Was die Messerscheide angeht, so fiel meine Wahl auf die schwarze Lederscheide. Fand ich für meinen Geschmack sympathischer als die Multi-Mount-Scheide, welche natürlich ebenfalls ihre Vorzüge hat. An dieser Stelle ein kleiner Geheimtipp von Andy: Ich bin mir nicht sicher, ob es von Mora beabsichtigt war oder eher Zufall ist. Das Leder der Messerscheide ist innen rau, und bei offener Scheide bietet sich eine große und praktische Fläche, über die man seine Klinge zum Scharfhalten immer wieder mal über das Leder ziehen kann.
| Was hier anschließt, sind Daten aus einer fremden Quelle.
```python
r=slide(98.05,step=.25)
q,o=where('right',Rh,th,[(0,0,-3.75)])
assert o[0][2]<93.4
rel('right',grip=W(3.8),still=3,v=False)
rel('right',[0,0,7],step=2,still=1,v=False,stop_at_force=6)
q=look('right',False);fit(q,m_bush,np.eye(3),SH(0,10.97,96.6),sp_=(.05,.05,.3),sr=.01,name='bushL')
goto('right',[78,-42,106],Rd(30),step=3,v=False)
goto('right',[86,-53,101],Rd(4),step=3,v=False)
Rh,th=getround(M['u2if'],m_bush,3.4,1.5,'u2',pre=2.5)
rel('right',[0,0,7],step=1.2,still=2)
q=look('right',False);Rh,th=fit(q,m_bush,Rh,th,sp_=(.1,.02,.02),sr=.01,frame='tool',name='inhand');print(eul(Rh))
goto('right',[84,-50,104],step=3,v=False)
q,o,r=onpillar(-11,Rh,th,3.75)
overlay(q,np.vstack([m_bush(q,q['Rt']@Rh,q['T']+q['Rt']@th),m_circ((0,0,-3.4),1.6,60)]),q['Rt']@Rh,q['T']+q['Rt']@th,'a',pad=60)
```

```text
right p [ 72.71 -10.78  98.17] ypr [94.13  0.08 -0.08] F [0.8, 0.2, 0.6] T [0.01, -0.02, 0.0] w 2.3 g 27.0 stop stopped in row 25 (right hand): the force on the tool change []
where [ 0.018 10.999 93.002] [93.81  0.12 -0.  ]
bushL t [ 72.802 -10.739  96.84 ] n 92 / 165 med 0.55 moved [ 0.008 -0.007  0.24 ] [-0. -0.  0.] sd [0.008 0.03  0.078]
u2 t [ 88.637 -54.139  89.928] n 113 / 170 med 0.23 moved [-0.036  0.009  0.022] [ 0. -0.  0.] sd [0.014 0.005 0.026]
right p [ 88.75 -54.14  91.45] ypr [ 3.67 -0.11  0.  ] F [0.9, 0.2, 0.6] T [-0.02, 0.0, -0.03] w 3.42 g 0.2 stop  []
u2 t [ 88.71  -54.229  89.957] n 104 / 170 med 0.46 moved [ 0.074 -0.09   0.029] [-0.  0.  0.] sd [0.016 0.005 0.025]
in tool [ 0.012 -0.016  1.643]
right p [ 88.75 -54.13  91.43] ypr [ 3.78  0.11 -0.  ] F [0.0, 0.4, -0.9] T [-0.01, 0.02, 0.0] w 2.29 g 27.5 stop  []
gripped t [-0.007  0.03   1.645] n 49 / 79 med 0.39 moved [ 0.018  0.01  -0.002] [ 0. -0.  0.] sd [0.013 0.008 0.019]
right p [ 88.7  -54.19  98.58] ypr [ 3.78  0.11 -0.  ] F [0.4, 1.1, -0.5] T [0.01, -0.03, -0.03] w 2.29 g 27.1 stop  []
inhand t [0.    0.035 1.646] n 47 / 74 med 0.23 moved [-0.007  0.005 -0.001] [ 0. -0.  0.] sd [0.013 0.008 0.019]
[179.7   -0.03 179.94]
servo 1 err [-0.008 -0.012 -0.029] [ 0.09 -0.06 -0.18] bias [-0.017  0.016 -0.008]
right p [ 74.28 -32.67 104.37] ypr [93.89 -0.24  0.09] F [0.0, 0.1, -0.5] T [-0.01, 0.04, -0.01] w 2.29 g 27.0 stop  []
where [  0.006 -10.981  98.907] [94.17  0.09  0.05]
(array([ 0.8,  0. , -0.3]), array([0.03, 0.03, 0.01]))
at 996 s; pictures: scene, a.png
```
Fragt doch mal einen alten Barber, wie er seiner Rasierklinge den letzten Schliff gibt … genau … er zieht sie übers Leder.

Fazit

Das Mora Garberg eignet sich in meinen Augen sehr gut zum Jagen, Angeln, Wandern und für viele andere Outdoor-Aktivitäten. Es ist wirklich sehr robust und stabil. Ich persönlich mag es sehr. Die zwei verschiedenen Arten von Messerscheiden, die es gibt, finde ich ebenfalls sehr praktisch. Aus jagdlicher Sicht eignet sich die Lederscheide sehr gut, da am Gürtel nichts klappert. Nehmt ihr es lieber zum Angeln mit, kann ich euch nur die Multi-Mount-Scheide empfehlen, da der Kunststoff im Wasser praktischer ist. Wenn ihr euch ein neues Messer zulegt, behaltet bitte immer Andys Lebensmotto im Hinterkopf: Messer sind Rudeltiere und fühlen sich unter ihresgleichen wohl. Haltet sie bitte artgerecht … 2 sind 1 und 1 ist keins … In diesem Sinne ... bis zum nächsten Messer.